Obama, having cut short his Christmas vacation in Hawaii, huddled with congressional leaders Friday afternoon at the White House. Talks between the president and House Speaker John Boehner had failed, so Obama put the fate of the fiscal cliff in the hands of McConnell and Senate Majority Leader Harry Reid.

McConnell made the first move. The Kentucky Republican proposed a plan late Friday night that would extend tax cuts expiring Jan. 1 on family income up to $750,000 a year, according to officials. He also wanted to keep tax rates on wealthy estates at 35 percent, slow the growth of Social Security cost-of-living increases, and pay for an offset of the sequester – Congress’ term for across-the-board spending cuts – by means-testing Medicare. His offer did not include the extension of unemployment benefits Obama had demanded.

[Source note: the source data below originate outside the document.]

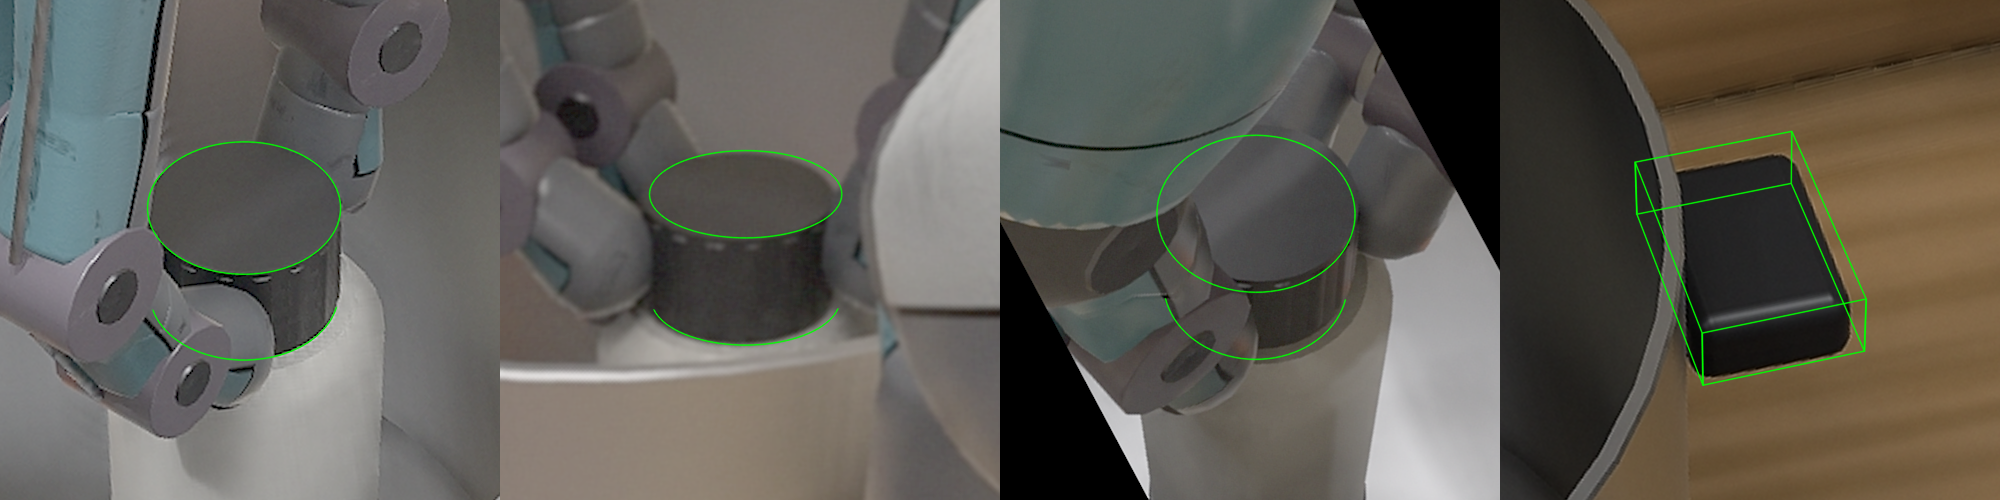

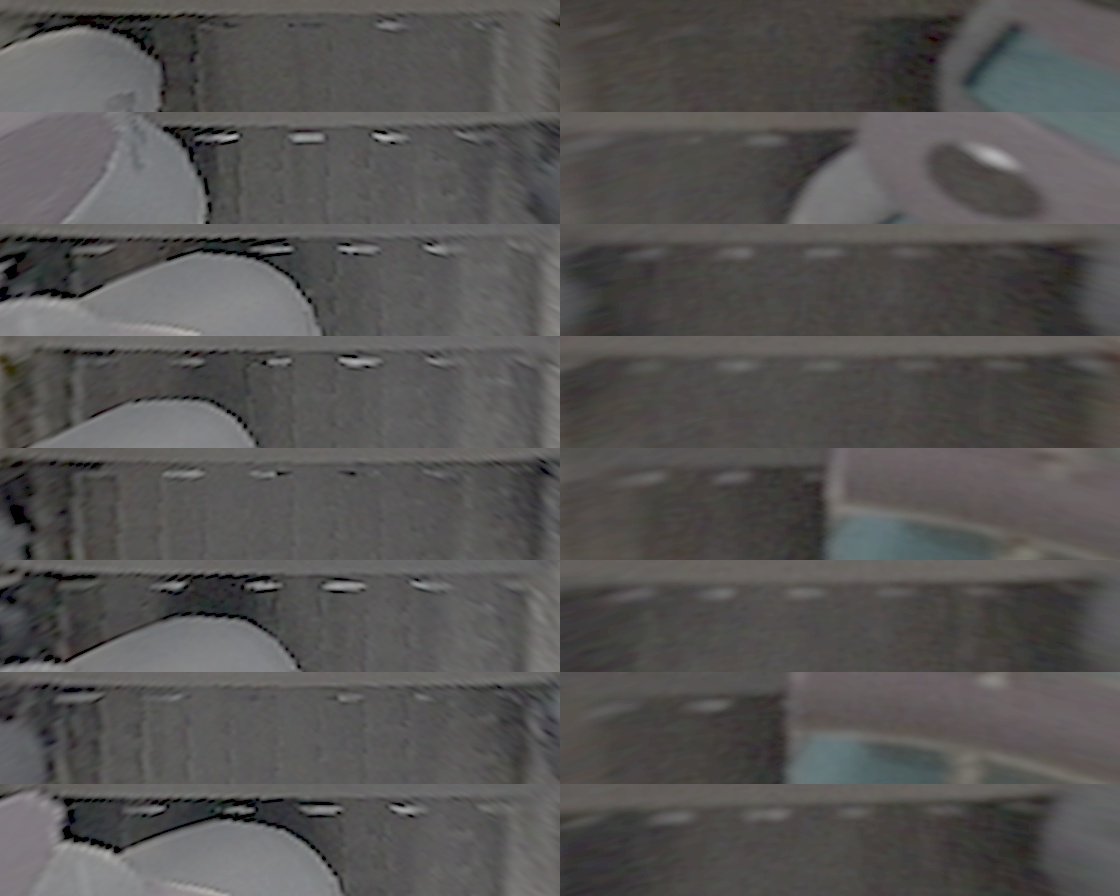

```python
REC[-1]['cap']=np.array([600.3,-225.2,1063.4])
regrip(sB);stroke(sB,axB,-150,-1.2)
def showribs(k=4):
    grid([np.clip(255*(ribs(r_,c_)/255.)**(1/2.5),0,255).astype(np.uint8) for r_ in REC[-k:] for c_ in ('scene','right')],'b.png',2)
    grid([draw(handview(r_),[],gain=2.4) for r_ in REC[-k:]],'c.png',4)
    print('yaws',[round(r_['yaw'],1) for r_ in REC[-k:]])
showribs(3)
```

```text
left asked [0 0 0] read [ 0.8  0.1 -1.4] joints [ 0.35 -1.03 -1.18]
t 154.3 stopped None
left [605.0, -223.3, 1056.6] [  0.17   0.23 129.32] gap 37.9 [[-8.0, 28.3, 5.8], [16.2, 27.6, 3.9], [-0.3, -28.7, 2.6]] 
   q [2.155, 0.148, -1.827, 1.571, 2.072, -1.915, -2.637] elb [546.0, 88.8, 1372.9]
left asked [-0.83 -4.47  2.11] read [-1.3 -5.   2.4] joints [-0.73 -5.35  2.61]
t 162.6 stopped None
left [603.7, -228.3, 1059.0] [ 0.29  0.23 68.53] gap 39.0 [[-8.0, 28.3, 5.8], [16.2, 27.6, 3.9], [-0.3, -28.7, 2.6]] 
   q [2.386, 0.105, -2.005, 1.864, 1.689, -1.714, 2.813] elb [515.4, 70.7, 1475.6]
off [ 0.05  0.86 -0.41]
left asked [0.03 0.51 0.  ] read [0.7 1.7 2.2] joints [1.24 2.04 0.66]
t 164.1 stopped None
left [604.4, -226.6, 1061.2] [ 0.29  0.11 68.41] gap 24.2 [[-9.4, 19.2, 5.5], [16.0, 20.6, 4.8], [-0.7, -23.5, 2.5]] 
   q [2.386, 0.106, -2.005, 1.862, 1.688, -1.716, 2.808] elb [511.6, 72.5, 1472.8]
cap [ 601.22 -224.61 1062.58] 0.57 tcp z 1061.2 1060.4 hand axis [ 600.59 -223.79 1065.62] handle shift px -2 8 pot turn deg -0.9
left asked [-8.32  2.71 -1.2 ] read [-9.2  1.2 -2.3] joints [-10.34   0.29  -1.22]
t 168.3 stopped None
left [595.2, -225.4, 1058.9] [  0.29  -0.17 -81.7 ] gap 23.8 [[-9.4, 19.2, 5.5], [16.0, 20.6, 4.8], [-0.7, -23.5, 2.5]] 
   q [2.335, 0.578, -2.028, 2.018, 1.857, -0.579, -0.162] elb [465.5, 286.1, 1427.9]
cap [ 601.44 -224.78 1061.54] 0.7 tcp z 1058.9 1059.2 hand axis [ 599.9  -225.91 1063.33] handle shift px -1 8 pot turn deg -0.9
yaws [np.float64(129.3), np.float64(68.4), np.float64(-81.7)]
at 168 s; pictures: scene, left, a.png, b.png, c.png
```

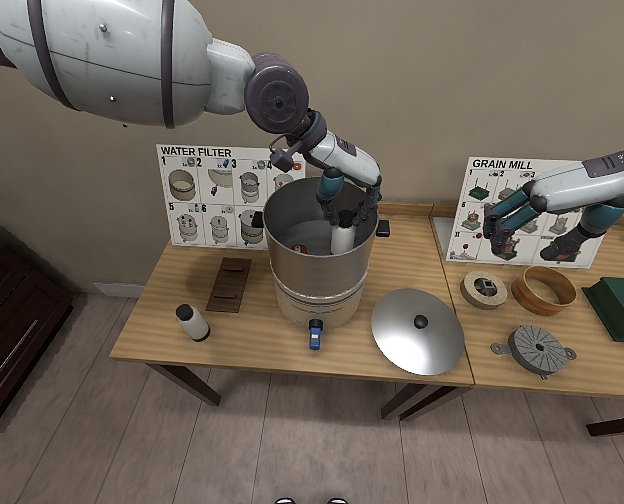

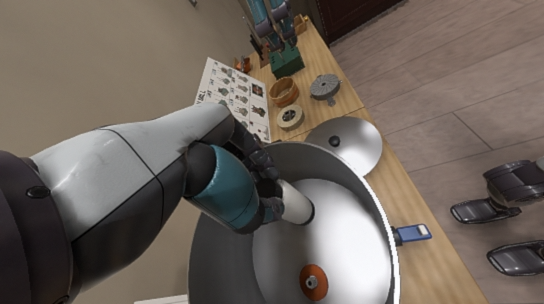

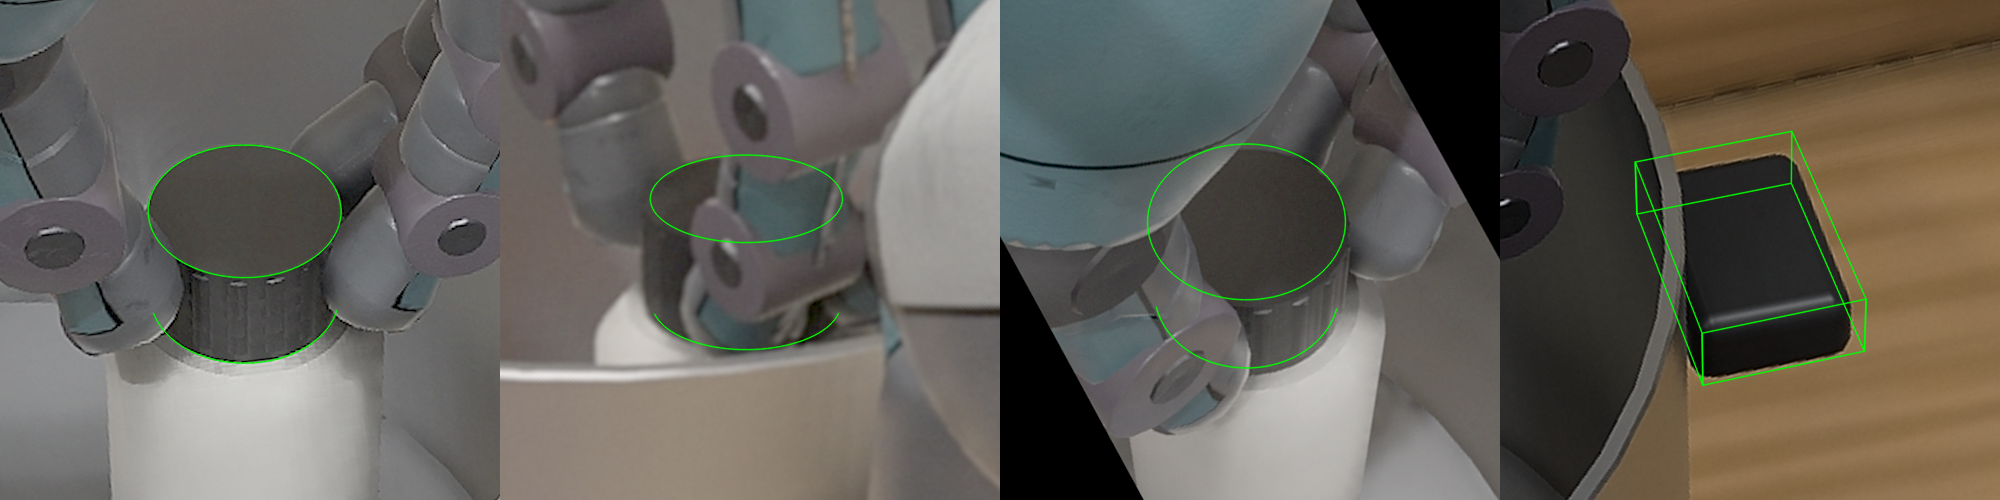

Democrats balked and began preparing a counteroffer. It called for extending tax cuts for family income up to $350,000, a concession from Obama’s campaign pledge to cap the threshold at $250,000. The Democratic leader also insisted that any deal include a way to deal with the sequester, plus an extension of the jobless benefits for 2 million Americans.

The negotiating teams traded ideas back and forth on a wintry Saturday. Shortly before 7 p.m., McConnell presented another offer. He dropped the tax cut threshold to $550,000, put the sequester on the table, and offered a one-year extension of the jobless benefits as long as they were paid for through Social Security savings.